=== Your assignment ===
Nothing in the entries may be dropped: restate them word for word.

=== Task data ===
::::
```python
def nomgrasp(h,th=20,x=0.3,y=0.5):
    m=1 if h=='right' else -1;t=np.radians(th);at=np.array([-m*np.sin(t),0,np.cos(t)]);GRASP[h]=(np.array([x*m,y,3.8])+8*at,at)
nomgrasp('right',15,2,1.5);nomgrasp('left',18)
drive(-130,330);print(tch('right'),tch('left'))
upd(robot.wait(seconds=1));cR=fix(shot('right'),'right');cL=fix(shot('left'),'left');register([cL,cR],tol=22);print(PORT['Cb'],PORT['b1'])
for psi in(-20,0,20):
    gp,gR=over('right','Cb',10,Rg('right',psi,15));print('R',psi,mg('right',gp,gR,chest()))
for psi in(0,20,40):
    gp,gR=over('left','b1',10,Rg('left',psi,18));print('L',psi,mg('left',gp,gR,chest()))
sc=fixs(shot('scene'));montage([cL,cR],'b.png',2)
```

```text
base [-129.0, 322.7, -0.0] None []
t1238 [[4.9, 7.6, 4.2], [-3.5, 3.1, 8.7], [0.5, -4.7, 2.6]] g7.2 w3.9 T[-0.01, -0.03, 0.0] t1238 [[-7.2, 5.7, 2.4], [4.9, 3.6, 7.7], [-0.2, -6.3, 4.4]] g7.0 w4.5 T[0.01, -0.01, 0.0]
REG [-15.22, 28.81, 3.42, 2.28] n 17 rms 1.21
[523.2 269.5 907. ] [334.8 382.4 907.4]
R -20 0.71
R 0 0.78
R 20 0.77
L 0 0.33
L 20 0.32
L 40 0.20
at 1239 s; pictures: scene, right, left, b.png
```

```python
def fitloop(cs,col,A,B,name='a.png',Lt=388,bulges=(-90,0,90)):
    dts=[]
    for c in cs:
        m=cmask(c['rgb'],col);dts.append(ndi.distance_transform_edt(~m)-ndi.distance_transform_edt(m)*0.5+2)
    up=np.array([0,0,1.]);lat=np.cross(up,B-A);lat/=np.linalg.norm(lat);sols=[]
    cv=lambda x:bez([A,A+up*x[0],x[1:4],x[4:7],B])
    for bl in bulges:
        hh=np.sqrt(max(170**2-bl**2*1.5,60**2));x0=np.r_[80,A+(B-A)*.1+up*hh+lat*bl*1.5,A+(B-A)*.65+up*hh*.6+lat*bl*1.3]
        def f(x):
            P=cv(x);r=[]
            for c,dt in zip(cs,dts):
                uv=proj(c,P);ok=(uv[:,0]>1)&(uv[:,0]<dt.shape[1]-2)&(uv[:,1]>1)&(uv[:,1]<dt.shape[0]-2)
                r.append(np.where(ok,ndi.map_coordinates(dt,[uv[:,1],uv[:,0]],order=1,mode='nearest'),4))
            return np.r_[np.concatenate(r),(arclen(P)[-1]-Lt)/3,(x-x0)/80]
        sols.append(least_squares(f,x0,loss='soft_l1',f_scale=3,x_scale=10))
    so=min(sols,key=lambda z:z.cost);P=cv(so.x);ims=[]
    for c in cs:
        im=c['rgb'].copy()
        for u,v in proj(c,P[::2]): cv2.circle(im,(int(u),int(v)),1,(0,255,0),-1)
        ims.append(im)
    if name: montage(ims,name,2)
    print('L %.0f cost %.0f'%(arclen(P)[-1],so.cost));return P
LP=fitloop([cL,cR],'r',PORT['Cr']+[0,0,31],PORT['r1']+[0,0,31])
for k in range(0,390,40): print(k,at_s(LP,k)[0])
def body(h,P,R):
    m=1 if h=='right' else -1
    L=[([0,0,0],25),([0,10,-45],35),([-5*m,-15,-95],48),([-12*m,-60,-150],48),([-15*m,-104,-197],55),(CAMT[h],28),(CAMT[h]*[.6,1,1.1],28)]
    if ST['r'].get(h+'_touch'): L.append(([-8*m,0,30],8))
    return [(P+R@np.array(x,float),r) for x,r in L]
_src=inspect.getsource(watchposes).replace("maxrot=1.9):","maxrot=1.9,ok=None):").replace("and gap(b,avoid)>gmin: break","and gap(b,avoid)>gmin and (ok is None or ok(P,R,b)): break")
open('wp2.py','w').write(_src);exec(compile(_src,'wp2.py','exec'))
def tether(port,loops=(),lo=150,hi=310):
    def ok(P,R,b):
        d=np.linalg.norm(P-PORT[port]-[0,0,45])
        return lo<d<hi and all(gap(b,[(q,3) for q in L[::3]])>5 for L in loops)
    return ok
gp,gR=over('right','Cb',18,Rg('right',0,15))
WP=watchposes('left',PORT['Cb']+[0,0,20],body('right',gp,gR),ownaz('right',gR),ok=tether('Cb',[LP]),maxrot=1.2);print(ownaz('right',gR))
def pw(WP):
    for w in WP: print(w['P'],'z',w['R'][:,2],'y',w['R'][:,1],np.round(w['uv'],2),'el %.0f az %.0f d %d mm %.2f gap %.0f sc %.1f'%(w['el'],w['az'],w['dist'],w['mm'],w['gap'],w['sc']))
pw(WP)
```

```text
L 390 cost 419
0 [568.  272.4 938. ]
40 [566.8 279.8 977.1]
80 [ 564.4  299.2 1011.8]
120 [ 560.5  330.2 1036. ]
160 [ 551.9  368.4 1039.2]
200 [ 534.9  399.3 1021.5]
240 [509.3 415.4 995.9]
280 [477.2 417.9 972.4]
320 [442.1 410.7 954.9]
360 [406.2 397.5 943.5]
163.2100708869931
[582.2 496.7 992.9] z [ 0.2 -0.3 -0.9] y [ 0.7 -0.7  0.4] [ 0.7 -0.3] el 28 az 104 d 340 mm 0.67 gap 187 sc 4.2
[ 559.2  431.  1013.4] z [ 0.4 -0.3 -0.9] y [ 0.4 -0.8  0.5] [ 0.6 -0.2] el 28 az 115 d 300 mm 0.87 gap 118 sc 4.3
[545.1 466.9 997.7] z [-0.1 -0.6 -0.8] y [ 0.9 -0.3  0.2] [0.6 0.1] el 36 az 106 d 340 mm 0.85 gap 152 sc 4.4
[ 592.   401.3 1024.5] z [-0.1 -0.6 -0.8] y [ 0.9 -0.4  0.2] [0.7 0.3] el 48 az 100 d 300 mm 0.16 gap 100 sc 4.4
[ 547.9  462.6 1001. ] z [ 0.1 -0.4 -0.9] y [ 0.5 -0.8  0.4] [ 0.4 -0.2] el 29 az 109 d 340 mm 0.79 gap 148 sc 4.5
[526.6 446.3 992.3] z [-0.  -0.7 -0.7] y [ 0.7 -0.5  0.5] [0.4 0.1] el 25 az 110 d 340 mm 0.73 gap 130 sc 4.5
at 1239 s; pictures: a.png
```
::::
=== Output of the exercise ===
```python
def nomgrasp(h,th=20,x=0.3,y=0.5):
    m=1 if h=='right' else -1;t=np.radians(th);at=np.array([-m*np.sin(t),0,np.cos(t)]);GRASP[h]=(np.array([x*m,y,3.8])+8*at,at)
nomgrasp('right',15,2,1.5);nomgrasp('left',18)
drive(-130,330);print(tch('right'),tch('left'))
upd(robot.wait(seconds=1));cR=fix(shot('right'),'right');cL=fix(shot('left'),'left');register([cL,cR],tol=22);print(PORT['Cb'],PORT['b1'])
for psi in(-20,0,20):
    gp,gR=over('right','Cb',10,Rg('right',psi,15));print('R',psi,mg('right',gp,gR,chest()))
for psi in(0,20,40):
    gp,gR=over('left','b1',10,Rg('left',psi,18));print('L',psi,mg('left',gp,gR,chest()))
sc=fixs(shot('scene'));montage([cL,cR],'b.png',2)
```

```text
base [-129.0, 322.7, -0.0] None []
t1238 [[4.9, 7.6, 4.2], [-3.5, 3.1, 8.7], [0.5, -4.7, 2.6]] g7.2 w3.9 T[-0.01, -0.03, 0.0] t1238 [[-7.2, 5.7, 2.4], [4.9, 3.6, 7.7], [-0.2, -6.3, 4.4]] g7.0 w4.5 T[0.01, -0.01, 0.0]
REG [-15.22, 28.81, 3.42, 2.28] n 17 rms 1.21
[523.2 269.5 907. ] [334.8 382.4 907.4]
R -20 0.71
R 0 0.78
R 20 0.77
L 0 0.33
L 20 0.32
L 40 0.20
at 1239 s; pictures: scene, right, left, b.png
```

```python
def fitloop(cs,col,A,B,name='a.png',Lt=388,bulges=(-90,0,90)):
    dts=[]
    for c in cs:
        m=cmask(c['rgb'],col);dts.append(ndi.distance_transform_edt(~m)-ndi.distance_transform_edt(m)*0.5+2)
    up=np.array([0,0,1.]);lat=np.cross(up,B-A);lat/=np.linalg.norm(lat);sols=[]
    cv=lambda x:bez([A,A+up*x[0],x[1:4],x[4:7],B])
    for bl in bulges:
        hh=np.sqrt(max(170**2-bl**2*1.5,60**2));x0=np.r_[80,A+(B-A)*.1+up*hh+lat*bl*1.5,A+(B-A)*.65+up*hh*.6+lat*bl*1.3]
        def f(x):
            P=cv(x);r=[]
            for c,dt in zip(cs,dts):
                uv=proj(c,P);ok=(uv[:,0]>1)&(uv[:,0]<dt.shape[1]-2)&(uv[:,1]>1)&(uv[:,1]<dt.shape[0]-2)
                r.append(np.where(ok,ndi.map_coordinates(dt,[uv[:,1],uv[:,0]],order=1,mode='nearest'),4))
            return np.r_[np.concatenate(r),(arclen(P)[-1]-Lt)/3,(x-x0)/80]
        sols.append(least_squares(f,x0,loss='soft_l1',f_scale=3,x_scale=10))
    so=min(sols,key=lambda z:z.cost);P=cv(so.x);ims=[]
    for c in cs:
        im=c['rgb'].copy()
        for u,v in proj(c,P[::2]): cv2.circle(im,(int(u),int(v)),1,(0,255,0),-1)
        ims.append(im)
    if name: montage(ims,name,2)
    print('L %.0f cost %.0f'%(arclen(P)[-1],so.cost));return P
LP=fitloop([cL,cR],'r',PORT['Cr']+[0,0,31],PORT['r1']+[0,0,31])
for k in range(0,390,40): print(k,at_s(LP,k)[0])
def body(h,P,R):
    m=1 if h=='right' else -1
    L=[([0,0,0],25),([0,10,-45],35),([-5*m,-15,-95],48),([-12*m,-60,-150],48),([-15*m,-104,-197],55),(CAMT[h],28),(CAMT[h]*[.6,1,1.1],28)]
    if ST['r'].get(h+'_touch'): L.append(([-8*m,0,30],8))
    return [(P+R@np.array(x,float),r) for x,r in L]
_src=inspect.getsource(watchposes).replace("maxrot=1.9):","maxrot=1.9,ok=None):").replace("and gap(b,avoid)>gmin: break","and gap(b,avoid)>gmin and (ok is None or ok(P,R,b)): break")
open('wp2.py','w').write(_src);exec(compile(_src,'wp2.py','exec'))
def tether(port,loops=(),lo=150,hi=310):
    def ok(P,R,b):
        d=np.linalg.norm(P-PORT[port]-[0,0,45])
        return lo<d<hi and all(gap(b,[(q,3) for q in L[::3]])>5 for L in loops)
    return ok
gp,gR=over('right','Cb',18,Rg('right',0,15))
WP=watchposes('left',PORT['Cb']+[0,0,20],body('right',gp,gR),ownaz('right',gR),ok=tether('Cb',[LP]),maxrot=1.2);print(ownaz('right',gR))
def pw(WP):
    for w in WP: print(w['P'],'z',w['R'][:,2],'y',w['R'][:,1],np.round(w['uv'],2),'el %.0f az %.0f d %d mm %.2f gap %.0f sc %.1f'%(w['el'],w['az'],w['dist'],w['mm'],w['gap'],w['sc']))
pw(WP)
```

```text
L 390 cost 419
0 [568.  272.4 938. ]
40 [566.8 279.8 977.1]
80 [ 564.4  299.2 1011.8]
120 [ 560.5  330.2 1036. ]
160 [ 551.9  368.4 1039.2]
200 [ 534.9  399.3 1021.5]
240 [509.3 415.4 995.9]
280 [477.2 417.9 972.4]
320 [442.1 410.7 954.9]
360 [406.2 397.5 943.5]
163.2100708869931
[582.2 496.7 992.9] z [ 0.2 -0.3 -0.9] y [ 0.7 -0.7  0.4] [ 0.7 -0.3] el 28 az 104 d 340 mm 0.67 gap 187 sc 4.2
[ 559.2  431.  1013.4] z [ 0.4 -0.3 -0.9] y [ 0.4 -0.8  0.5] [ 0.6 -0.2] el 28 az 115 d 300 mm 0.87 gap 118 sc 4.3
[545.1 466.9 997.7] z [-0.1 -0.6 -0.8] y [ 0.9 -0.3  0.2] [0.6 0.1] el 36 az 106 d 340 mm 0.85 gap 152 sc 4.4
[ 592.   401.3 1024.5] z [-0.1 -0.6 -0.8] y [ 0.9 -0.4  0.2] [0.7 0.3] el 48 az 100 d 300 mm 0.16 gap 100 sc 4.4
[ 547.9  462.6 1001. ] z [ 0.1 -0.4 -0.9] y [ 0.5 -0.8  0.4] [ 0.4 -0.2] el 29 az 109 d 340 mm 0.79 gap 148 sc 4.5
[526.6 446.3 992.3] z [-0.  -0.7 -0.7] y [ 0.7 -0.5  0.5] [0.4 0.1] el 25 az 110 d 340 mm 0.73 gap 130 sc 4.5
at 1239 s; pictures: a.png
```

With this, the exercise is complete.